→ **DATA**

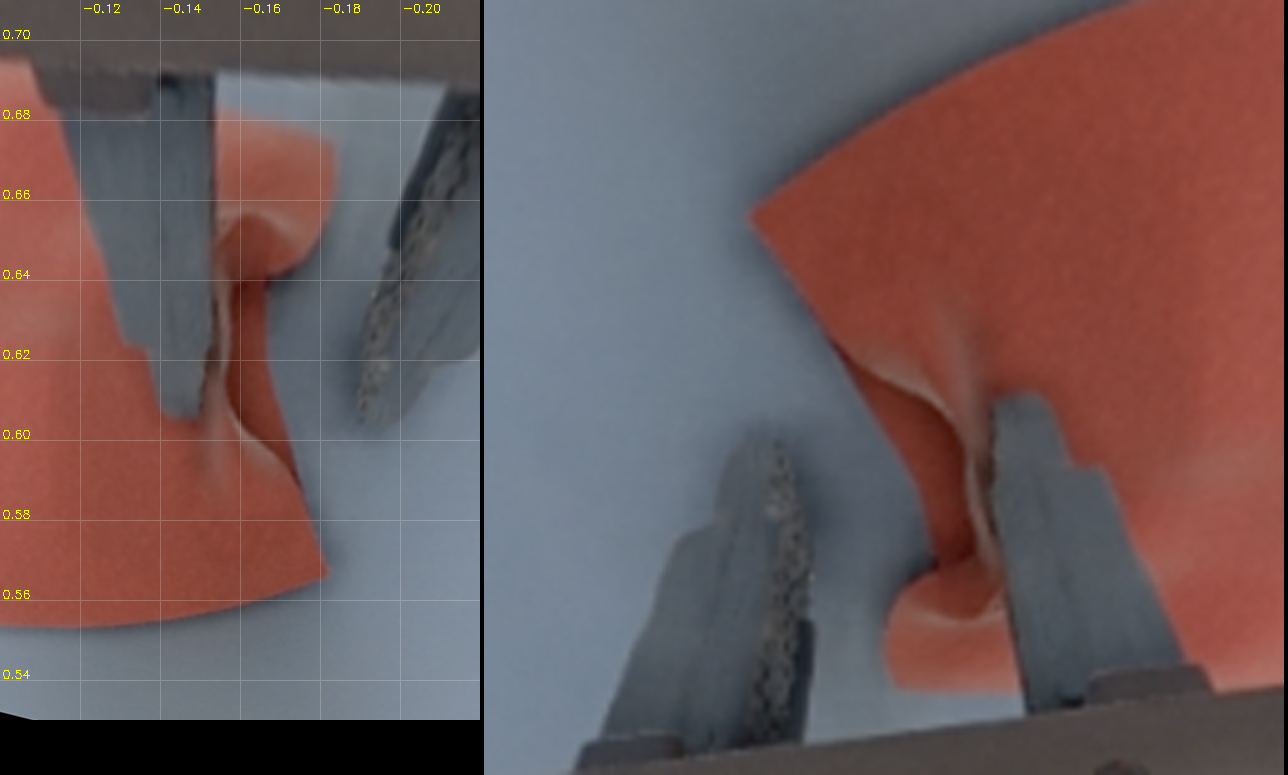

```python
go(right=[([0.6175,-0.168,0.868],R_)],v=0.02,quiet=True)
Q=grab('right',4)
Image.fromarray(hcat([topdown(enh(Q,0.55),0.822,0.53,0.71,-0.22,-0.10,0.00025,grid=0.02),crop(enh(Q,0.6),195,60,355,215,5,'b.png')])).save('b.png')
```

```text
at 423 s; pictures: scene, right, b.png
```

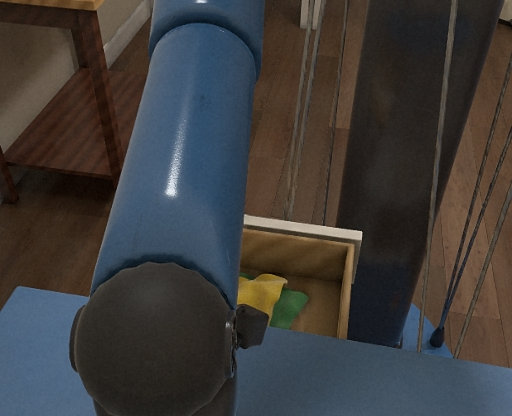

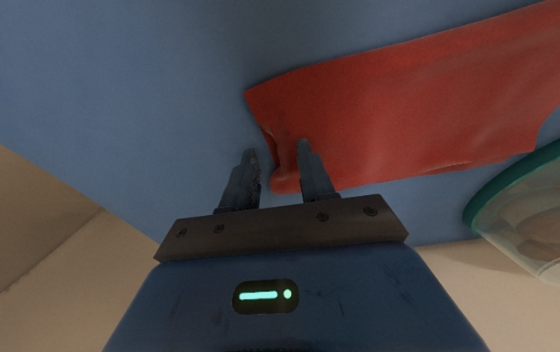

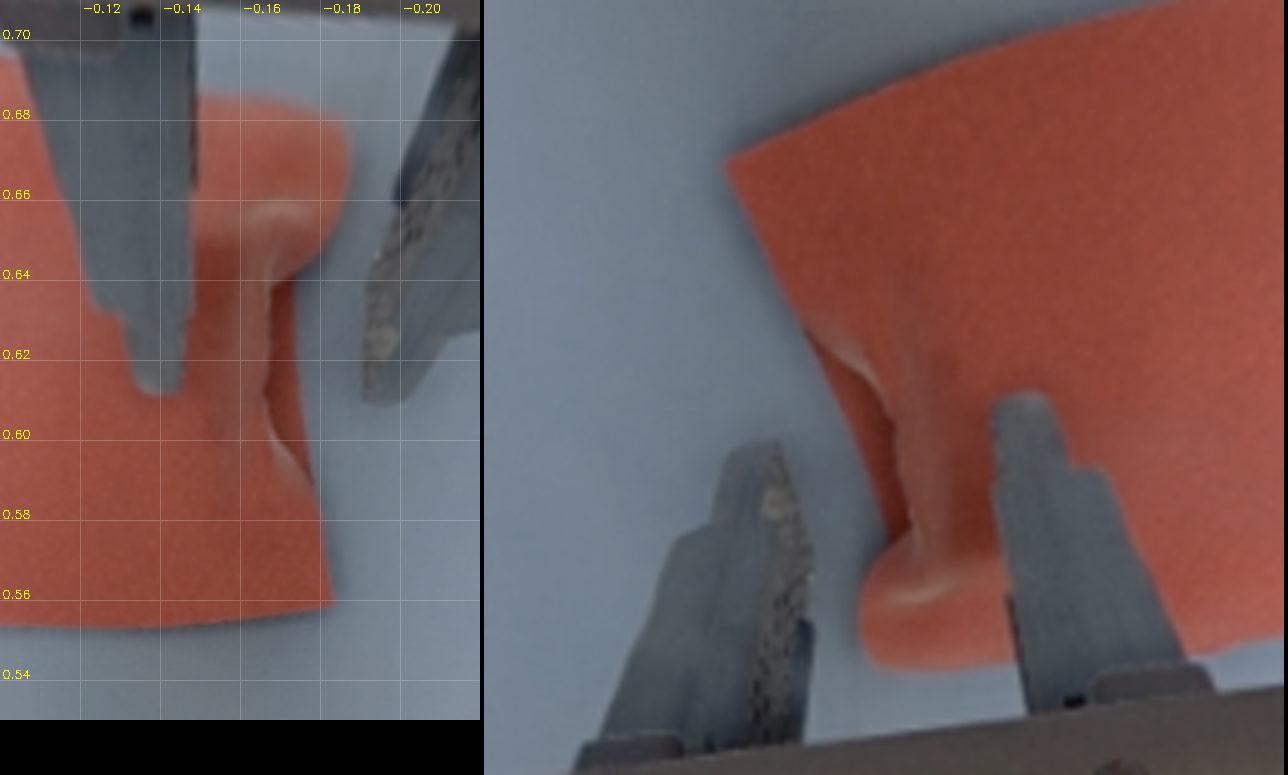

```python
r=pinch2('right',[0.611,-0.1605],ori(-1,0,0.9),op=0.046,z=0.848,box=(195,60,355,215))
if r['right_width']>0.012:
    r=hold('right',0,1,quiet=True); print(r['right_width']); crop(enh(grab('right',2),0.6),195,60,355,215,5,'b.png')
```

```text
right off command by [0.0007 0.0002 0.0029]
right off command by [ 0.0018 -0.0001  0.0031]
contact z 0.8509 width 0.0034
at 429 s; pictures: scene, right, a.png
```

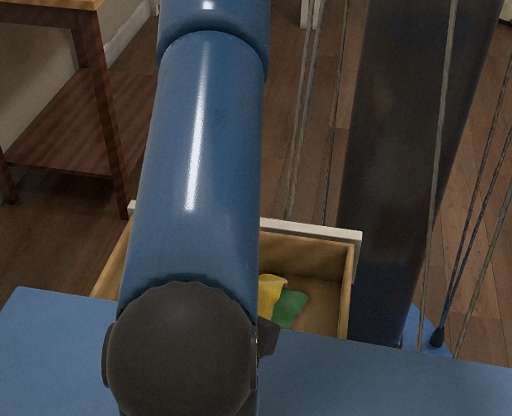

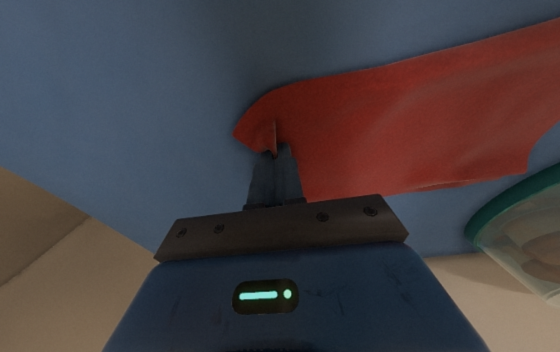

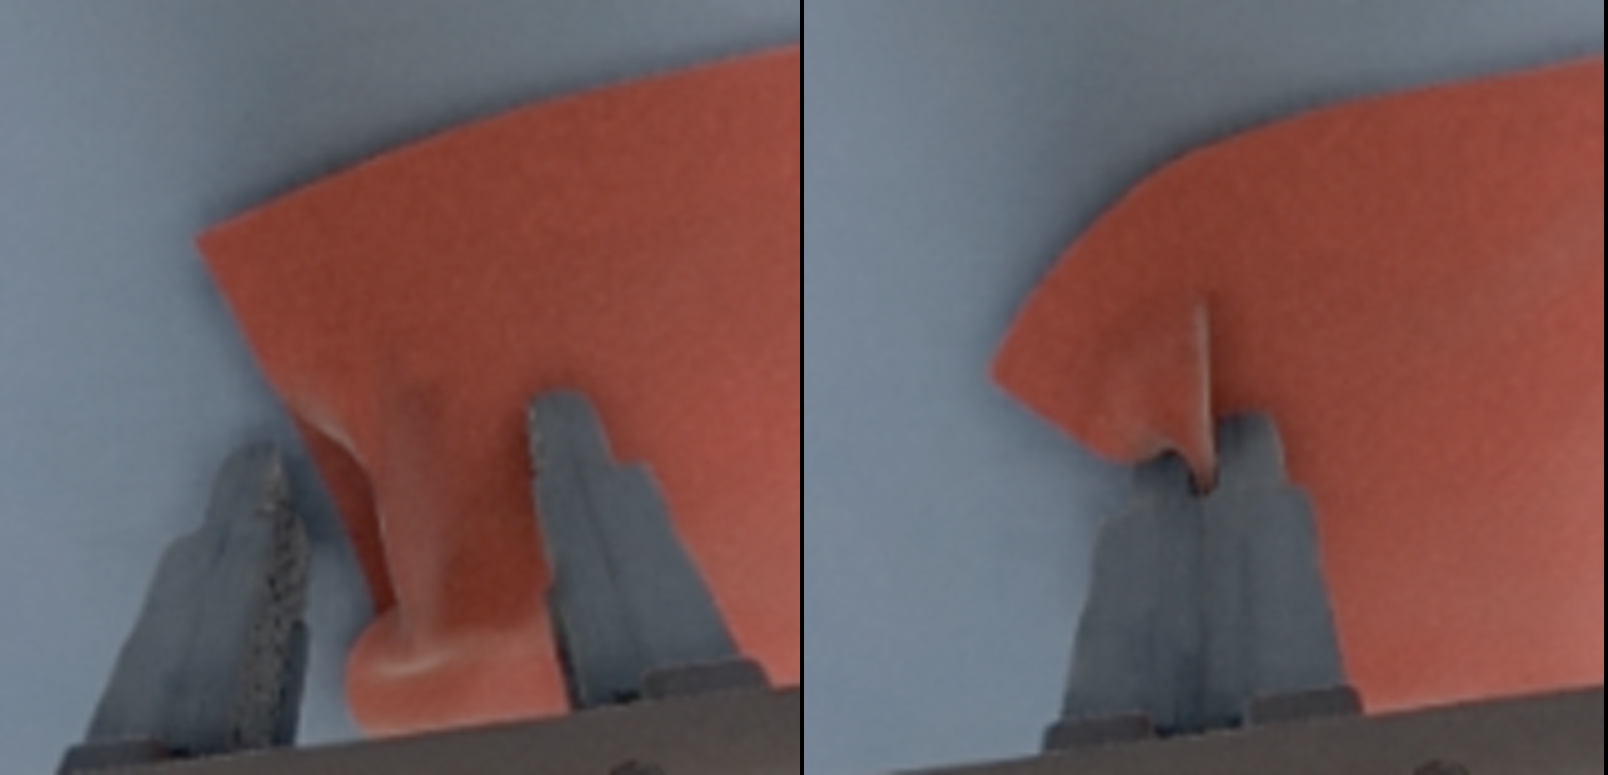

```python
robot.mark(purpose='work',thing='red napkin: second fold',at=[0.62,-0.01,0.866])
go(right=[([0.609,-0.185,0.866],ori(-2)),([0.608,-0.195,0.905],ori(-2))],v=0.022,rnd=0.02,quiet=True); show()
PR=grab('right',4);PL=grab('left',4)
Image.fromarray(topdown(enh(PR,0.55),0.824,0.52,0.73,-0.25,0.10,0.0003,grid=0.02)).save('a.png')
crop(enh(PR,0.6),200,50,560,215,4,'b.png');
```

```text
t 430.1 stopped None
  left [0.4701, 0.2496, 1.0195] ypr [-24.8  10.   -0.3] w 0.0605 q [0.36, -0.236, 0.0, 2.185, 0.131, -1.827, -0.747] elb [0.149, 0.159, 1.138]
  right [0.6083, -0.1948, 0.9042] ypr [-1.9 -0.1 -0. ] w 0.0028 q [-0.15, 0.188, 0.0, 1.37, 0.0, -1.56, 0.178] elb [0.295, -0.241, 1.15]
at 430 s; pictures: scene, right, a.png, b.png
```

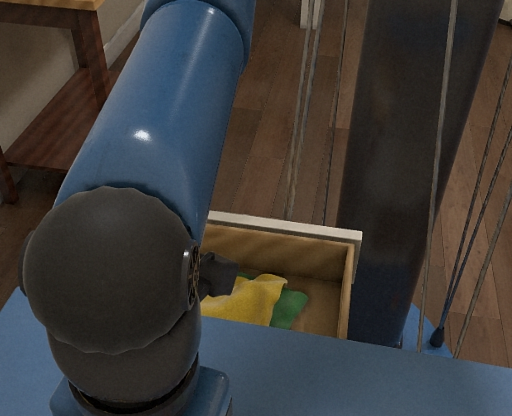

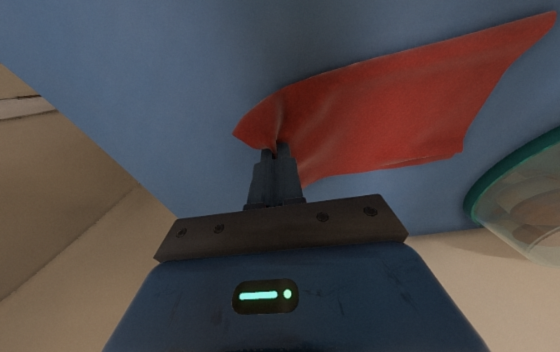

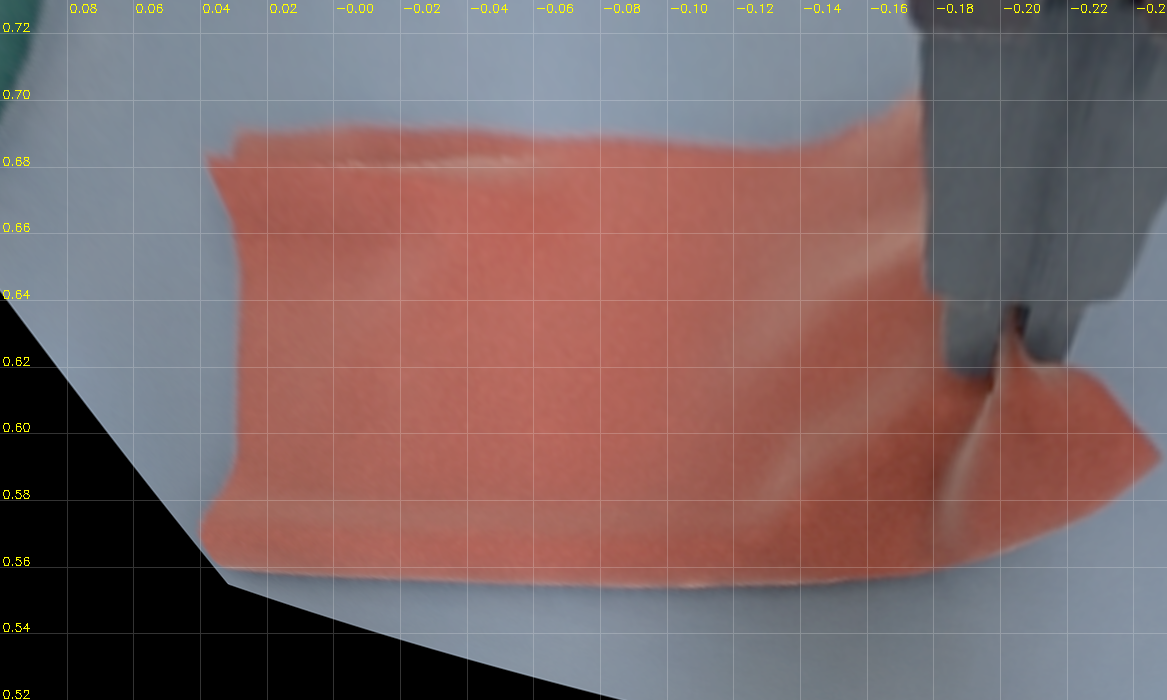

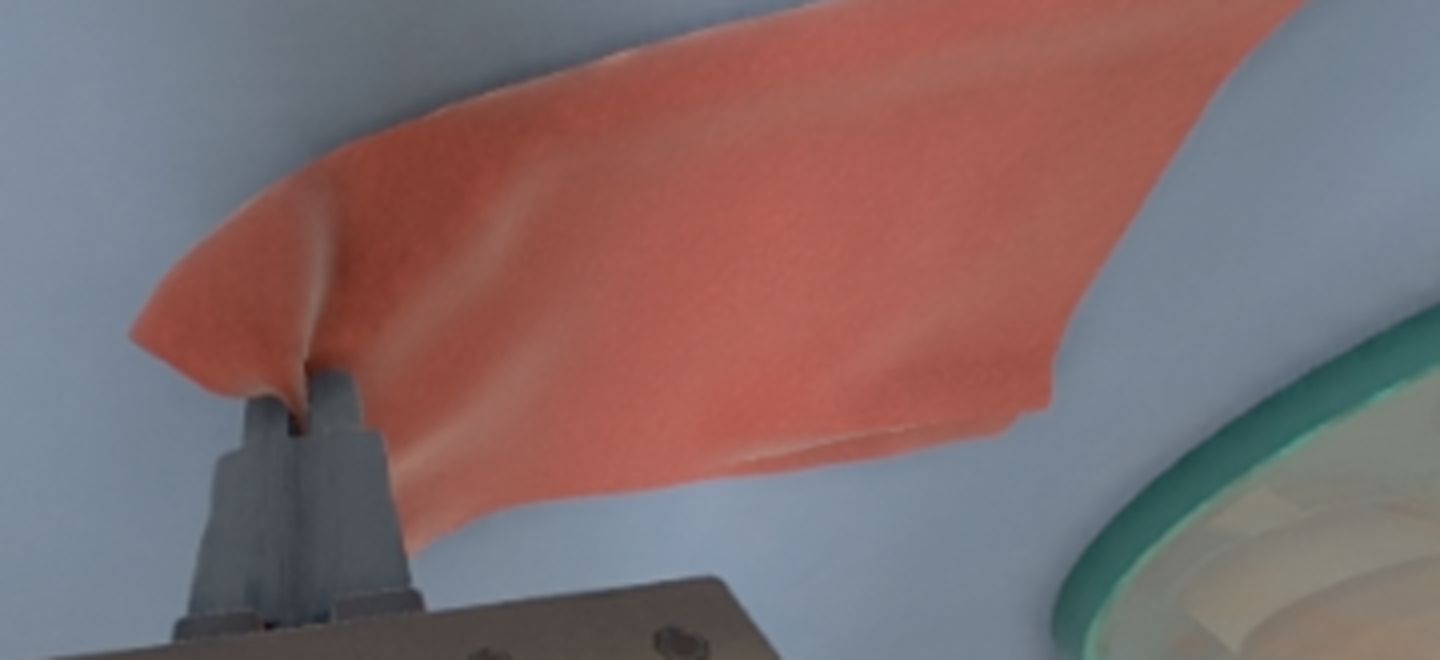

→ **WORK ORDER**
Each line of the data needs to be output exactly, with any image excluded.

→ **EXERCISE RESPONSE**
```python
go(right=[([0.6175,-0.168,0.868],R_)],v=0.02,quiet=True)
Q=grab('right',4)
Image.fromarray(hcat([topdown(enh(Q,0.55),0.822,0.53,0.71,-0.22,-0.10,0.00025,grid=0.02),crop(enh(Q,0.6),195,60,355,215,5,'b.png')])).save('b.png')
```

```text
at 423 s; pictures: scene, right, b.png
```




```python
r=pinch2('right',[0.611,-0.1605],ori(-1,0,0.9),op=0.046,z=0.848,box=(195,60,355,215))
if r['right_width']>0.012:
    r=hold('right',0,1,quiet=True); print(r['right_width']); crop(enh(grab('right',2),0.6),195,60,355,215,5,'b.png')
```

```text
right off command by [0.0007 0.0002 0.0029]
right off command by [ 0.0018 -0.0001  0.0031]
contact z 0.8509 width 0.0034
at 429 s; pictures: scene, right, a.png
```




```python
robot.mark(purpose='work',thing='red napkin: second fold',at=[0.62,-0.01,0.866])
go(right=[([0.609,-0.185,0.866],ori(-2)),([0.608,-0.195,0.905],ori(-2))],v=0.022,rnd=0.02,quiet=True); show()
PR=grab('right',4);PL=grab('left',4)
Image.fromarray(topdown(enh(PR,0.55),0.824,0.52,0.73,-0.25,0.10,0.0003,grid=0.02)).save('a.png')
crop(enh(PR,0.6),200,50,560,215,4,'b.png');
```

```text
t 430.1 stopped None
  left [0.4701, 0.2496, 1.0195] ypr [-24.8  10.   -0.3] w 0.0605 q [0.36, -0.236, 0.0, 2.185, 0.131, -1.827, -0.747] elb [0.149, 0.159, 1.138]
  right [0.6083, -0.1948, 0.9042] ypr [-1.9 -0.1 -0. ] w 0.0028 q [-0.15, 0.188, 0.0, 1.37, 0.0, -1.56, 0.178] elb [0.295, -0.241, 1.15]
at 430 s; pictures: scene, right, a.png, b.png
```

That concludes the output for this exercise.